I don’t look like what I am—why should it matter? We are all different

some of us carry our color on the inside—you called my friend an Oreo

for not having a Latino accent—her mother grew up in Mexico—

why does it matter? My friend was told she was too light-skinned

“your mama must have had a cracker,” no, her grandfather had light

skin it’s just, it’s just, it’s just, how it’s been—but people see what

they want to see—they see me reading; English accent even as Egyptian/French

—what does it matter? Well it does if you walk into a room and people

turn up their noses because of your melanin—agreed—yet judging isn’t the answer

hating me for being thin without knowing (I am sick, it isn’t anorexia, I would love to drink coffee

and eat brie sandwiches with you but I can’t) —it may

be just who I am—always—was—is—me. No shame but when I open my

mouth and switch on the camera—blushing—knowing—you will judge me

declare me wan, overblown, boring, underwhelming, just another ordinary over-exposed

person of privilege—wrong, wrong, wrong—we’re all wrong to judge

comes in different shapes and sizes—some subtle, some loud, some corrupted

by quiet hatred, exclusion, removal, reversing old forms of hatred—turning

progress into blood lust—just so you know I’m none of those—what you think I am—wrong—

but if I was? Not all accents, body-shapes, skin colors or lack

thereof—are oppressors, privileged, gilded, what you believe you know about me

why don’t you try asking? Not assuming

instead of thinking you’re

not as bad as they were to you

when they dismissed and switched



7 Replies to “People see what they want to see”
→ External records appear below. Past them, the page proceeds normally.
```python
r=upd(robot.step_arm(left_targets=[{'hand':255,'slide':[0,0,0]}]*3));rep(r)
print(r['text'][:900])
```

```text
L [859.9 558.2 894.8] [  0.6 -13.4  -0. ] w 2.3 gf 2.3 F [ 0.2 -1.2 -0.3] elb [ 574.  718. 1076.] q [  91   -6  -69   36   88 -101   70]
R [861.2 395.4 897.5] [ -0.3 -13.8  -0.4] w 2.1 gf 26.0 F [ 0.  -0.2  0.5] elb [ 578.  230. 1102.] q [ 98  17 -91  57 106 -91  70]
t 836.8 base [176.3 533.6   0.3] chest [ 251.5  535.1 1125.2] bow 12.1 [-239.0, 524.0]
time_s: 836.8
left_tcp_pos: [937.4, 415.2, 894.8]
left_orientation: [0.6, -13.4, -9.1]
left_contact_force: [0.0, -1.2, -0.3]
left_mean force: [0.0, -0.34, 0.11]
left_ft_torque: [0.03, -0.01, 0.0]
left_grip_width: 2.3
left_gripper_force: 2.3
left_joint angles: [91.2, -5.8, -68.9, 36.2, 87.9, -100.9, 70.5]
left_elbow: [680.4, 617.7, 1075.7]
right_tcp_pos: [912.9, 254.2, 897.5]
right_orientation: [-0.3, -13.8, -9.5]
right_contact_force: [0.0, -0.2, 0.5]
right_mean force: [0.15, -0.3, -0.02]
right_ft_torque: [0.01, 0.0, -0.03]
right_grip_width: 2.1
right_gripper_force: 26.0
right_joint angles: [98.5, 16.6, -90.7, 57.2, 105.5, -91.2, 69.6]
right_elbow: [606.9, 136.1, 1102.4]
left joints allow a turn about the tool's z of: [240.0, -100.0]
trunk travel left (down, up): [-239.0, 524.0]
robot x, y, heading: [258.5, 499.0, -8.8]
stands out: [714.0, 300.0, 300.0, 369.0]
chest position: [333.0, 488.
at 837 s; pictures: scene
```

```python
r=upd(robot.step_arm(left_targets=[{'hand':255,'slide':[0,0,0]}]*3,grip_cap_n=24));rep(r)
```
  1. The truth, in any given moment, of any human being is surely deeper, stranger, and more interesting than even they can know, let alone anyone else who believes they already know it from just looking. What might our world become if humans adopted those powerful words, “I don’t know the truth of you.” in every encounter with another?

  2. It is enough to make one consort only with other species… It’s only fair that we turn that judgement back on the ones who judge us. And as Bob commented, how simple it would be just to meet everyone with that acknowledgment of ignorance? In Japanese when you meet someone you say “Yoroshiku” which translates loosely as “Be kind to me”. We need to raze our habits to that base level of kindness.

  3. You are quite right that the judgment needs to end with first glances. Our DNA will always tell a different story. At the very least, people who judge should only do it in their heads, and we, as individuals, will hopefully not judge ourselves at all. I think the air around us might smell a little sweeter. As usual, you’ve nailed your point, and with such passion. <3 Wonderful, Candy!